Braves: Bringing back Nick Markakis could pay major dividends

Ken Rosenthal initially broke the news that Nick Markakis would be returning to Atlanta on a one-year deal worth $4 million in 2019, ending nearly two months of silence from the Braves this offseason since signing Brian McCann and Josh Donaldson on the same day. Markakis’s contract includes a $6 million option for 2020 with a $2 million buyout.

In total it’s a one-year deal with six million in guarantees, but the buyout clause is essential because it gives the Braves an extra two million to spend this offseason, which is what this deal is all about.

By signing Markakis to a cost-effective $4 million for 2019, the Braves projected payroll right now sits at about $110 million effectively allowing them to make another significant addition before the start of the season. That’s important because the Braves still have some areas where they must improve to contend for a World Series.

The length of the deal is also noticeable. It wasn’t long ago that a player in his mid-30s coming off a career year would be offered a multi-year contract near $10 million AAV. With Markakis signing a one-year deal for less than half of that, it shows you the state of today’s market for aging players. However, it works out perfectly for the Braves who have a couple of outstanding outfield prospects waiting in the wings.

Observing the outfield market; it was hard to imagine where the Braves could go to find an upgrade over Markakis. Bryce Harper was never an option. Some realistic alternatives like Michael Brantley and Andrew McCutchen did not stay on the open market for long. A.J. Pollock is a screaming red flag. Even the trade market was not ideal, and it required the Braves to part ways with some of their talented prospects.

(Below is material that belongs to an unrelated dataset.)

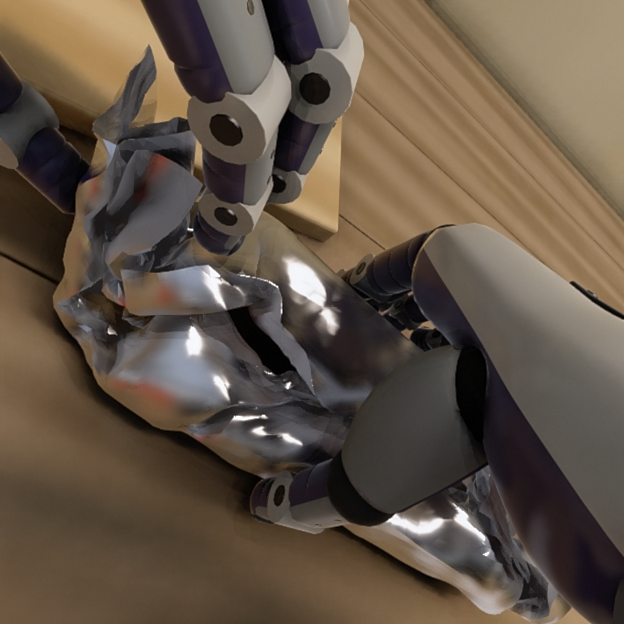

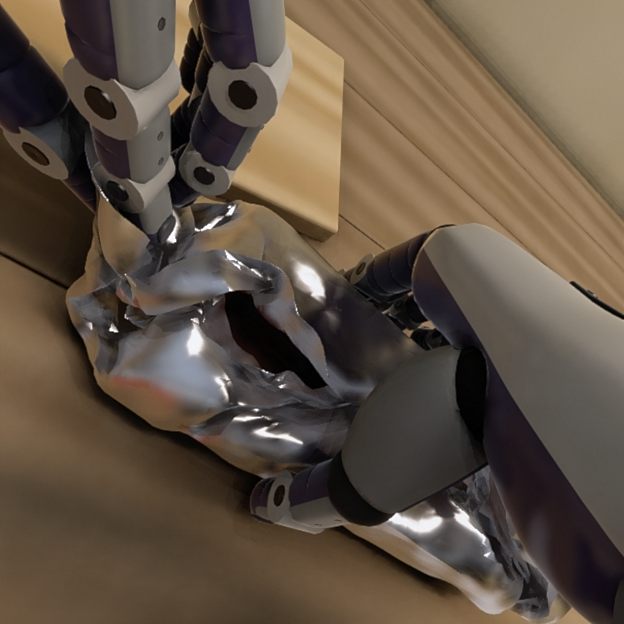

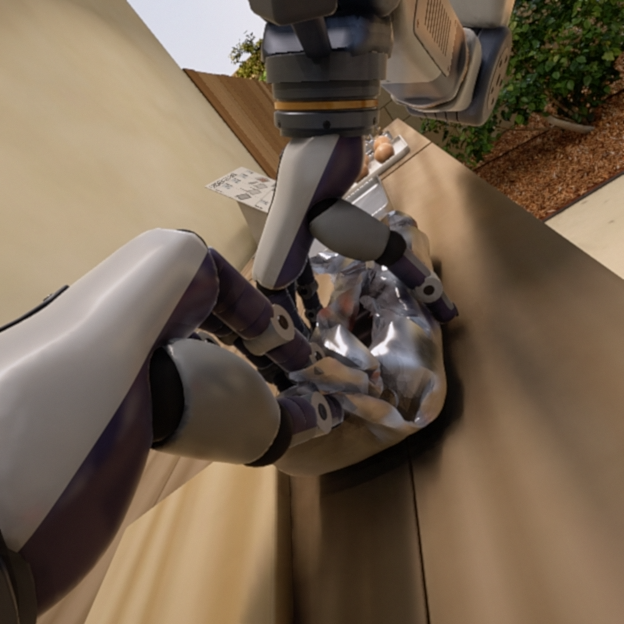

Last year, Markakis slashed .297/.366/.440 with an .802 OPS. He was an ironman for the Braves, playing in all 162 games, recording 185 hits including 43 doubles and even won a Gold-Glove. Sure, Markakis’s production dropped off in the second half of the season, but he still put together an unbelievable body of work over a full season. Had his splits been reversed, and he had excelled in the second half of the season instead of the first half, this deal would be viewed as an utter steal (which it still is).

Another detail that should put Braves fans at ease is the fact that Markakis no longer has to occupy the cleanup spot. The Braves have stated that they would like to have Acuña, Donaldson, and Freeman hit first, second and third in the order, but that doesn’t seem likely unless they make another addition to their lineup. Markakis has never been a prototypical cleanup hitter and will be better off further down in the order, or perhaps in the two-hole. As of now, Donaldson and Acuña seem like the most likely candidates to occupy the fourth spot in the order.

In addition to all of this, according to reports, Markakis wanted to come back to Atlanta and took less money and years on his contract so he could return.

This isn’t the blockbuster signing fans have been waiting for, but this was a fantastic value move for the club. They continue to remain active on all fronts and still plan on making an addition or two to improve before the start of the season.